One of the greatest Montreal Canadiens success stories to come out of the NHL Entry Draft is Brendan Gallagher, who has flourished under current-general manager Marc Bergevin. As a fifth-round pick (No. 147 overall) in 2010, Gallagher has developed into a legitimate top-line winger, who can be counted on for around 30 goals per season. More than that though, Gallagher has been described as the heartbeat of the Habs, the team’s emotional leader who takes punishment on an every-game basis for the betterment of the team as a whole.
Gallagher’s only played under Bergevin, so some level of credit goes to him, no doubt. That’s primarily with regard to Gallagher’s development and cost-effective second deal (six years, $22.5 million). However, it’s a misconception to believe Gallagher is a Bergevin draft pick, as the forward was actually selected by Bergevin’s predecessor, Pierre Gauthier.
Gallagher only debuted with the Canadiens under Bergevin in 2012-13, which was coincidentally the GM’s first season with the team too. So, when ranking the top 5 Canadiens picks in the Bergevin era, it’s key to consider the Alex Galchenyuk draft as the first. A bit of foreshadowing, maybe?
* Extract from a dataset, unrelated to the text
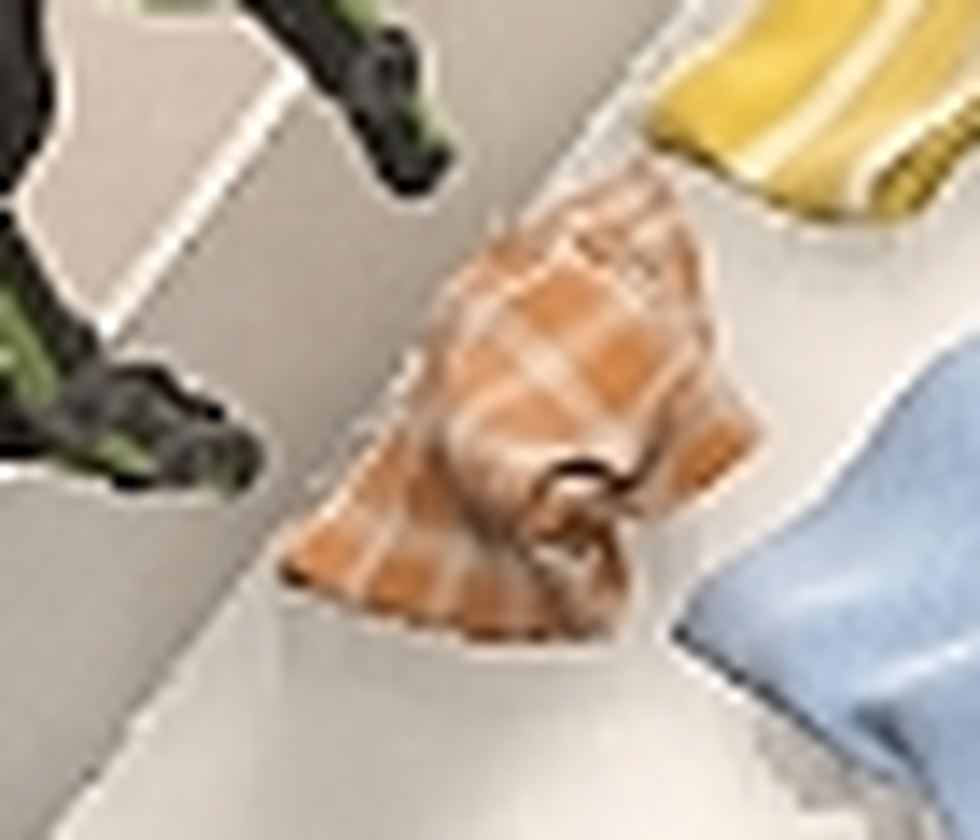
Before Bergevin Served the Canadiens
Bergevin came over from the Chicago Blackhawks, where he had filled several roles. He got promoted to Director of Player Personnel for the 2009-10 season, his fourth with the team, when the team won the Stanley Cup, its first of the current era. They would go on to win two additional Cups after Bergevin left, as Assistant GM to Stan Bowman, to join the Habs, but there’s a case to be made his fingerprints were over those teams as well.
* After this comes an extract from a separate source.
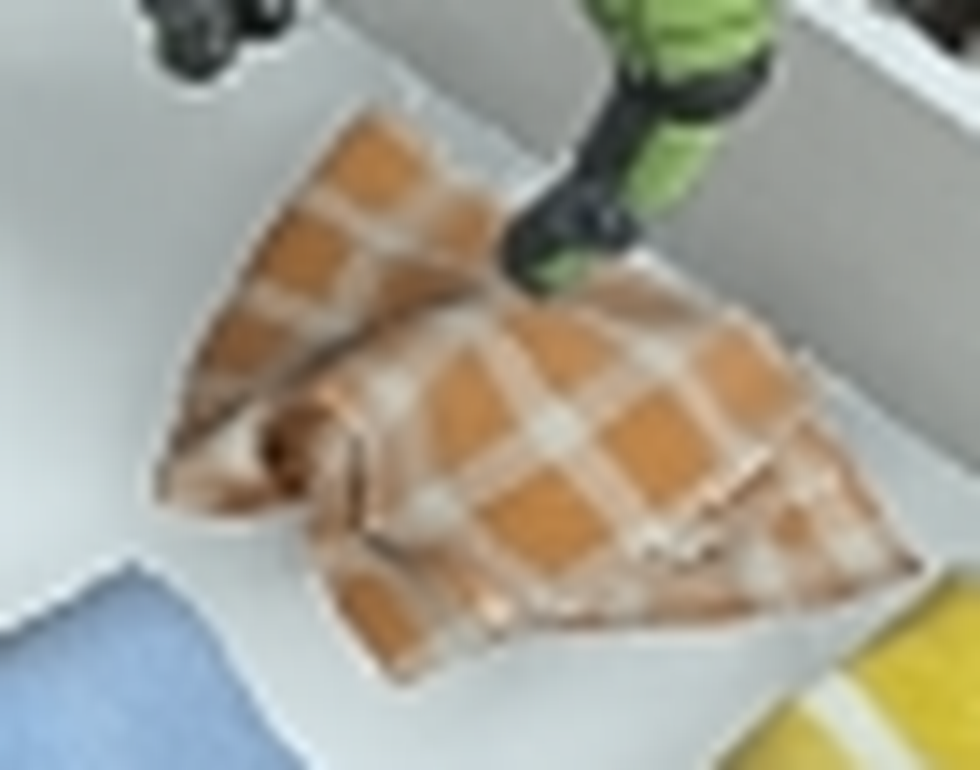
Prior to his front-office career, Bergevin enjoyed a long, 20-season NHL career as a stay-at-home defenseman, which is arguably reflected in the construction of the Habs’ defense corps. However, that’s not necessarily the case in his draft selections, at least not the top five selections, as of the 2021 offseason.
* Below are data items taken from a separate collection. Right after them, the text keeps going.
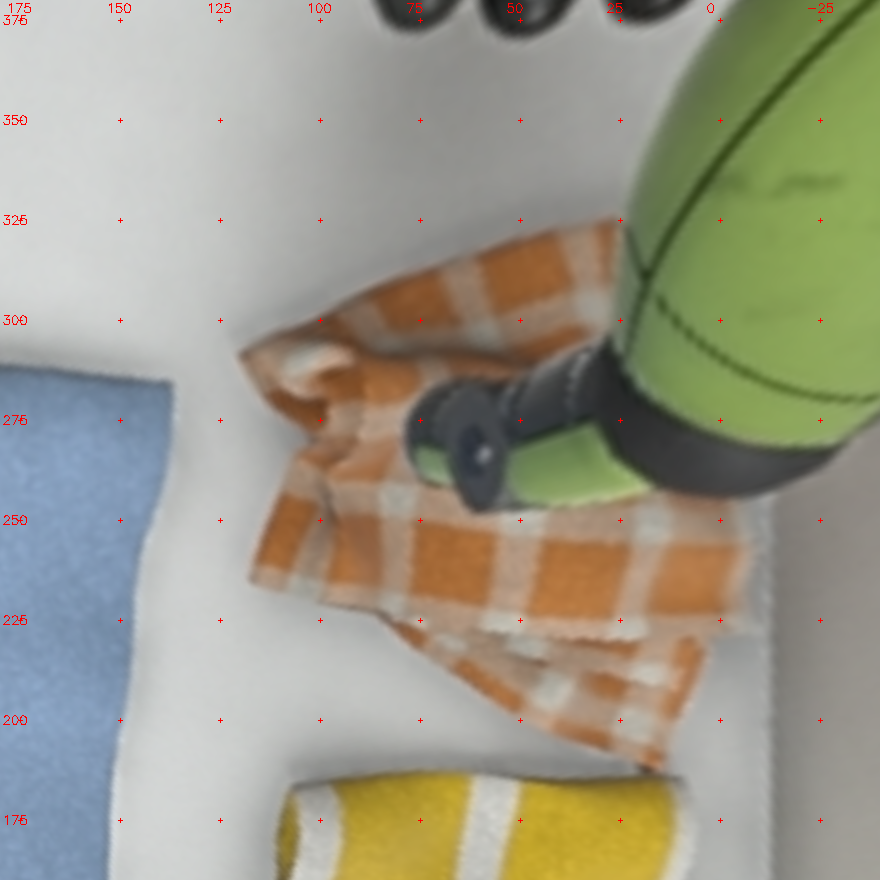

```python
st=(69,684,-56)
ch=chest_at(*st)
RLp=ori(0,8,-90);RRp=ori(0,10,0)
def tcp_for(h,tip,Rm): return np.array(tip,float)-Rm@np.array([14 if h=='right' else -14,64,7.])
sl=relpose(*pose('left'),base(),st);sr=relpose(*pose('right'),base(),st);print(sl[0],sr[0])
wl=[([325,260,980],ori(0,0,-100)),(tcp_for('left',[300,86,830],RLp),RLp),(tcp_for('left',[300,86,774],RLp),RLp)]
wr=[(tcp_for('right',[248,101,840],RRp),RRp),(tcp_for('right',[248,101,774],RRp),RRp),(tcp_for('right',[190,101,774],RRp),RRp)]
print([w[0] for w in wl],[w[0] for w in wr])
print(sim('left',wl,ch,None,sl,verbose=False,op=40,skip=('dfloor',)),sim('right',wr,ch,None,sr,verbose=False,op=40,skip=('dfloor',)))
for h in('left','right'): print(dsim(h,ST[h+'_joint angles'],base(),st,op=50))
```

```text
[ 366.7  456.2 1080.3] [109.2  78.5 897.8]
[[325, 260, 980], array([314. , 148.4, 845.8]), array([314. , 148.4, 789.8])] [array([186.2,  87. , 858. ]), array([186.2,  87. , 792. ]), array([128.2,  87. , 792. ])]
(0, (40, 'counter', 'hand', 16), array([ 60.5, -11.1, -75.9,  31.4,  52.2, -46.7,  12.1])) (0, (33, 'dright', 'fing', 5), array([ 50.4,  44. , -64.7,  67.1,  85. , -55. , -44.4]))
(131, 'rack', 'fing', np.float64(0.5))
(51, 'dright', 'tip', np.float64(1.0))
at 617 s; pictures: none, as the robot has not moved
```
Since Bergevin was hired, the Canadiens have made 77 total picks, including a first-round selection each season he’s been at the helm. Unfortunately, that’s not necessarily a sign of draft-picking prowess, with only three of the 10 going on to play 100 games or more in the NHL.
Admittedly, the data is somewhat skewed, as draft picks take time to develop. Only players from Bergevin’s first eight seasons on the job from the 2012 to 2019 drafts are included here as a result. It should be noted from the point at which goalie Carey Price was selected at No. 5 overall in 2005, none of the Habs’ top selections stayed with the team into their stereotypical prime-production years up until Ryan Poehling (2017), who remains in limbo from a developmental standpoint.
The stretch unfortunately overlaps with Bergevin’s first five drafts, with Jesperi Kotkaniemi (2018) most recently also leaving the team in 2021 after having signed an offer sheet with the Carolina Hurricanes. While that may speak negatively to Bergevin’s tenure, if a pick ended up enjoying success elsewhere, they were not disqualified from consideration for the following list:
#5 Cole Caufield
Arguably a top-10 talent at the 2019 draft, forward Cole Caufield fell into the Canadiens’ laps at No. 15. He made his debut in 2020-21 to much hype after a Hobey Baker Award-winning season at the University of Wisconsin as the top collegiate hockey player in the United States.
To some extent, Caufield lived up to that hype. He scored four goals and five points in 10 regular-season games, before putting up a fairly impressive four goals and eight assists in 20 playoff games, becoming the first Hobey Baker winner since Neal Broten to reach the Stanley Cup Final the same season (1981). It was an impressive run for Caufield, which led him to be named a favourite to win the 2022 Calder Memorial Trophy. However, no one should dismiss the other contenders on the list in what is an especially deep field.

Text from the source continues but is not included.